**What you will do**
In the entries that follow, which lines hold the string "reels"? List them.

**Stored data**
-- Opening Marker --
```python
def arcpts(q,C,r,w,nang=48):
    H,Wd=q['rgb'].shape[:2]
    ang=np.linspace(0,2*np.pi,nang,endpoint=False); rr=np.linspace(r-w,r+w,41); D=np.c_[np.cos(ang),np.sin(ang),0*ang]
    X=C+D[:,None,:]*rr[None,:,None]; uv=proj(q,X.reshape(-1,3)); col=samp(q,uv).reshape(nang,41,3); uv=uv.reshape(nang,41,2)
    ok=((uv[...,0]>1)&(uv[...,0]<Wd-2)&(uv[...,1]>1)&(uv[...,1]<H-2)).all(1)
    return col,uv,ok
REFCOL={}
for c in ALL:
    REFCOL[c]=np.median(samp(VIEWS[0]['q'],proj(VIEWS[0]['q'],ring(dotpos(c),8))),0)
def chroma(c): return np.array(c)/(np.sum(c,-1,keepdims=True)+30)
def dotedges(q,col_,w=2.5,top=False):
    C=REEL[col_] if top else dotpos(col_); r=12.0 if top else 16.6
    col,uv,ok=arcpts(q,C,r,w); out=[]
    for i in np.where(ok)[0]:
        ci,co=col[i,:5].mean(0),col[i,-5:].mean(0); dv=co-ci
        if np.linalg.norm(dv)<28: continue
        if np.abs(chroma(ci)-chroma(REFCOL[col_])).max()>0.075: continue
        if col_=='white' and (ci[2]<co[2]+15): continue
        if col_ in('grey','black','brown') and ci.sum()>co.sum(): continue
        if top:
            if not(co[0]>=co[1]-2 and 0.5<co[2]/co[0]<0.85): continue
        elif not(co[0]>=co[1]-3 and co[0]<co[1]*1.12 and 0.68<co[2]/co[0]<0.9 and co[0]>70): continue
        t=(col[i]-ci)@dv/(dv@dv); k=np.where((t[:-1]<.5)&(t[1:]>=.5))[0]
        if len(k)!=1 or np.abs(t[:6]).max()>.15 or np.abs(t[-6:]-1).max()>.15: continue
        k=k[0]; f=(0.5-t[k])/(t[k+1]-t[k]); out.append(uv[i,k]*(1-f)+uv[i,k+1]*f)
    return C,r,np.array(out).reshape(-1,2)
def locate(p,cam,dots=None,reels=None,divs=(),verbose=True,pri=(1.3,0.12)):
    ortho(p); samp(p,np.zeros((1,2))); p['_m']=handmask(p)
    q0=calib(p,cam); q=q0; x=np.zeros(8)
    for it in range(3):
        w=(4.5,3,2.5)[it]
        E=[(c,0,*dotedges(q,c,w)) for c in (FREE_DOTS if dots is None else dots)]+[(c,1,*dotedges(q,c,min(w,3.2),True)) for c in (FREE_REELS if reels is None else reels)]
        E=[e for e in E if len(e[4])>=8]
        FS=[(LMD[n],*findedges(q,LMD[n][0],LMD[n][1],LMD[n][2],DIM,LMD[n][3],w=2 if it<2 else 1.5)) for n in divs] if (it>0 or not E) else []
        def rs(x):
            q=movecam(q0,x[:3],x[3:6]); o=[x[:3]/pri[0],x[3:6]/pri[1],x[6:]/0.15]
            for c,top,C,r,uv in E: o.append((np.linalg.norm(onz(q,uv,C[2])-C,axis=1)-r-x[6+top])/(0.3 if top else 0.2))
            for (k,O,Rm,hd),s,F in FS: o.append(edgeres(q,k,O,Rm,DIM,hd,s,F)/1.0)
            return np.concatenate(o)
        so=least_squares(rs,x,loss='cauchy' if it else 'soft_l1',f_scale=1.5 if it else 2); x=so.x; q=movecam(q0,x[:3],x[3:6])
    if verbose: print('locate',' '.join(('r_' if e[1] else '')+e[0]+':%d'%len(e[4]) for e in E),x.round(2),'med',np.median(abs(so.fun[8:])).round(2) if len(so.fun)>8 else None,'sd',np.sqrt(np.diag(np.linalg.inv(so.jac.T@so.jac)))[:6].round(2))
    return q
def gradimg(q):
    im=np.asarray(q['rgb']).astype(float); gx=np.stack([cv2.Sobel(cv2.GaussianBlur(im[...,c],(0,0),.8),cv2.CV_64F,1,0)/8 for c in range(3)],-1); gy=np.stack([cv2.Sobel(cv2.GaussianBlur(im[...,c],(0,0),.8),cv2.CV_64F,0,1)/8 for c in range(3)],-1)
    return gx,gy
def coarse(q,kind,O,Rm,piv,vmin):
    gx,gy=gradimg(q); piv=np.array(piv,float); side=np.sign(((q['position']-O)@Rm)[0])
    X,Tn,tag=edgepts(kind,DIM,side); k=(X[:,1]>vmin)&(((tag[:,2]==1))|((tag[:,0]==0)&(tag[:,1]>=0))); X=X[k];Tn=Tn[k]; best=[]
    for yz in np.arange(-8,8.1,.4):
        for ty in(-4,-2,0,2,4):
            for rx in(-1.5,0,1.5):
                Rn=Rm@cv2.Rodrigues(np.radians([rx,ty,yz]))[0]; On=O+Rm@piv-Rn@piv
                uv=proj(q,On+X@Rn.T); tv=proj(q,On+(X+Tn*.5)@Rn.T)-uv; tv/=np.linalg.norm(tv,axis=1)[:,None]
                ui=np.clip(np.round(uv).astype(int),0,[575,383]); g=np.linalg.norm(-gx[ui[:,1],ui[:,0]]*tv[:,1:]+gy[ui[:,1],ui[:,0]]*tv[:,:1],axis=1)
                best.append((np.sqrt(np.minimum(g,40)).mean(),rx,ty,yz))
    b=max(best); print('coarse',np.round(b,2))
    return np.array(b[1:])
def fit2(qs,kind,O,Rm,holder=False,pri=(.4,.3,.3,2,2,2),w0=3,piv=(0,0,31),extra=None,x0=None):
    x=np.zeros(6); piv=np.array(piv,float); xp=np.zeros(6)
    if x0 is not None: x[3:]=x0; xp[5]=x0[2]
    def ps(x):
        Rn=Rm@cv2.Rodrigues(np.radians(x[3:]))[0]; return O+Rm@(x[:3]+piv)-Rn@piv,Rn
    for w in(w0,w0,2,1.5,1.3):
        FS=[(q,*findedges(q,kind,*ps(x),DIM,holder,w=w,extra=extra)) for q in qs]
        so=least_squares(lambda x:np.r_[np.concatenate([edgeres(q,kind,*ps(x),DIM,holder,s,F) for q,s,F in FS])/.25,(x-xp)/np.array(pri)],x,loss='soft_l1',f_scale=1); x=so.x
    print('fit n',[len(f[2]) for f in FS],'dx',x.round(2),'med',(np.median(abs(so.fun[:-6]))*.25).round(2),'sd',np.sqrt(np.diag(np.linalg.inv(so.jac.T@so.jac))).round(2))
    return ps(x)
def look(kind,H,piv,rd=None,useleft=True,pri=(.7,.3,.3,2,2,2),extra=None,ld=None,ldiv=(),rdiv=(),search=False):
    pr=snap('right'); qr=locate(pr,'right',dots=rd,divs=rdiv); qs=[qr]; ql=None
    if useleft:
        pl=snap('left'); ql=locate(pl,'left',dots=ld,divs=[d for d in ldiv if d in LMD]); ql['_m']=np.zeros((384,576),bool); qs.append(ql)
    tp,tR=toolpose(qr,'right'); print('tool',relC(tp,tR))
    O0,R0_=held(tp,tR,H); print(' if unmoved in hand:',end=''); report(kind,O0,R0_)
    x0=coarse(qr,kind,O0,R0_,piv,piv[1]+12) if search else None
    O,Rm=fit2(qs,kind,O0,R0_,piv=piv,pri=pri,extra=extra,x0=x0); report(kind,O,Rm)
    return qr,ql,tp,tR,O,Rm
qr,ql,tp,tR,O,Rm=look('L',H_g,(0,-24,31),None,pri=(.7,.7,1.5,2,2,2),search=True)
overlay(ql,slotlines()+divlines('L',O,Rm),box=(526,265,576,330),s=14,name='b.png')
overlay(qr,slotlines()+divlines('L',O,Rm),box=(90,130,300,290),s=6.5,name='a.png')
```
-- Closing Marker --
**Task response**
def locate(p,cam,dots=None,reels=None,divs=(),verbose=True,pri=(1.3,0.12)):
        E=[(c,0,*dotedges(q,c,w)) for c in (FREE_DOTS if dots is None else dots)]+[(c,1,*dotedges(q,c,min(w,3.2),True)) for c in (FREE_REELS if reels is None else reels)]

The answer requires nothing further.